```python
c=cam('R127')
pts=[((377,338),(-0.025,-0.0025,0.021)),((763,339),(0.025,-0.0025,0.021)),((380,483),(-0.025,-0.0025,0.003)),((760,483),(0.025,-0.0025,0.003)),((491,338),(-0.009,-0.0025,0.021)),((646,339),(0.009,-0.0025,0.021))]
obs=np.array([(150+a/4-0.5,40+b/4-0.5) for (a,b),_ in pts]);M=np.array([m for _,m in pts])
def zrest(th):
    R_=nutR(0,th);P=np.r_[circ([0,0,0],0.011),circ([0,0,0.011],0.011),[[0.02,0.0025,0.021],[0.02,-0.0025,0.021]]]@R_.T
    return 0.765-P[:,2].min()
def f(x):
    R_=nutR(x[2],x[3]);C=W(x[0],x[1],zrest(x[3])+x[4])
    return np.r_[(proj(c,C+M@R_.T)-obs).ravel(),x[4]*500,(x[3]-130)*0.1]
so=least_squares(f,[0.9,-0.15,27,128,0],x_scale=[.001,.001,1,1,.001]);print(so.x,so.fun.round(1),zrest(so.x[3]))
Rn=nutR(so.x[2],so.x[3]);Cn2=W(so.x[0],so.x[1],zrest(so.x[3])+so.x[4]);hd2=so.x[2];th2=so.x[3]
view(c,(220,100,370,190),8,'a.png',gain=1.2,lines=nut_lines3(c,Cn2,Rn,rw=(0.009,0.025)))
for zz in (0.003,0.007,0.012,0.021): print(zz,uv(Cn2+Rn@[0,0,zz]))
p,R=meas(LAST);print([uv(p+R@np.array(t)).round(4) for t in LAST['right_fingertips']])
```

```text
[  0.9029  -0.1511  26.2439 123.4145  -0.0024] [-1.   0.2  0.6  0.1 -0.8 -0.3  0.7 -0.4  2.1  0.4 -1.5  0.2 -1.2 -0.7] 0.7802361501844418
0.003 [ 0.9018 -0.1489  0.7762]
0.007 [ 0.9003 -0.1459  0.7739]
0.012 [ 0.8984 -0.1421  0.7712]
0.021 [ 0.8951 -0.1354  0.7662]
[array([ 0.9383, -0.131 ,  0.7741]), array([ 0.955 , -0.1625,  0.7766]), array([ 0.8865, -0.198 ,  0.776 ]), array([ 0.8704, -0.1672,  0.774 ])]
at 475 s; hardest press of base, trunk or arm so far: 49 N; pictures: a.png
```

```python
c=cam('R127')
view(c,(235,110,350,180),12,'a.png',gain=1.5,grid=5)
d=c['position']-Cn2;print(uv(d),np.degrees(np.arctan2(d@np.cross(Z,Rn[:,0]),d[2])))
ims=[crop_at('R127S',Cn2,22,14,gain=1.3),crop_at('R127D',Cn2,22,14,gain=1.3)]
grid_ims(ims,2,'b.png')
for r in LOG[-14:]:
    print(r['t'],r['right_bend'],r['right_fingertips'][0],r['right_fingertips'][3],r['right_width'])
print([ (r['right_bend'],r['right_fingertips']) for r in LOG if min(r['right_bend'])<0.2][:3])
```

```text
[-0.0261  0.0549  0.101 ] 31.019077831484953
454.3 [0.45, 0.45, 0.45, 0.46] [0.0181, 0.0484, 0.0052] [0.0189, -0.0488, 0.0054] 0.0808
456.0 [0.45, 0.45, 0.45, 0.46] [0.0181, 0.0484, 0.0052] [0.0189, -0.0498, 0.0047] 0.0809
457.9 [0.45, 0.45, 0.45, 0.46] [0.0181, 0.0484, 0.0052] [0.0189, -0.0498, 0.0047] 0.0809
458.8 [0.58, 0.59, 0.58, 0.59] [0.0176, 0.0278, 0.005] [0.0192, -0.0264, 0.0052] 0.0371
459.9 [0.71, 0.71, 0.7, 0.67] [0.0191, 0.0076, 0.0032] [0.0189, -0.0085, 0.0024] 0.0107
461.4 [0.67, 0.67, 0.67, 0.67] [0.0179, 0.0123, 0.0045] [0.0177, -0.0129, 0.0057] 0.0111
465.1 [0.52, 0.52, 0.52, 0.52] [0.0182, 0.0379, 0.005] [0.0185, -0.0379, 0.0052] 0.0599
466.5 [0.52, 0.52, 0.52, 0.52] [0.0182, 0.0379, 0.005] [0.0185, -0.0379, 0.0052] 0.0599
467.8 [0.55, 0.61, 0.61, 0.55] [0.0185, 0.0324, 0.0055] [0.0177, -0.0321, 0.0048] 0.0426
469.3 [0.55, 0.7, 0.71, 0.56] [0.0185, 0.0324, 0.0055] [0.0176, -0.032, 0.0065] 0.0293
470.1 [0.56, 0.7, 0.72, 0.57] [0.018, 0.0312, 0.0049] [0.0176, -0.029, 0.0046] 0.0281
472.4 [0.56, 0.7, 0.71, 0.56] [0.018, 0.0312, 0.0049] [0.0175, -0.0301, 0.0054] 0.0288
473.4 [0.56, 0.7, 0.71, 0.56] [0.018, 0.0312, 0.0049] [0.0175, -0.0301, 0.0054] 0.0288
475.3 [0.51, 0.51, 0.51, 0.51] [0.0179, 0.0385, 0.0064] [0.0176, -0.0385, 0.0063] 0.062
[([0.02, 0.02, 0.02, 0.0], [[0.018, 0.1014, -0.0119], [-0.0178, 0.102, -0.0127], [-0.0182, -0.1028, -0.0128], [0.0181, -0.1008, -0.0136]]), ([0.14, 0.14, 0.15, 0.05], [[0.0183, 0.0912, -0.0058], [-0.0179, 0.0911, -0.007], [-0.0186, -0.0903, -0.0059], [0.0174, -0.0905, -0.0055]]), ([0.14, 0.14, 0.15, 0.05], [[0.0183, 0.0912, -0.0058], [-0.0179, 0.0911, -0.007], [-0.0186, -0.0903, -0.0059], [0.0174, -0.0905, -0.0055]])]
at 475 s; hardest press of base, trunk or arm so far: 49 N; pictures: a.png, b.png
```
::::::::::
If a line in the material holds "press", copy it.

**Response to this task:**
at 475 s; hardest press of base, trunk or arm so far: 49 N; pictures: a.png
at 475 s; hardest press of base, trunk or arm so far: 49 N; pictures: a.png, b.png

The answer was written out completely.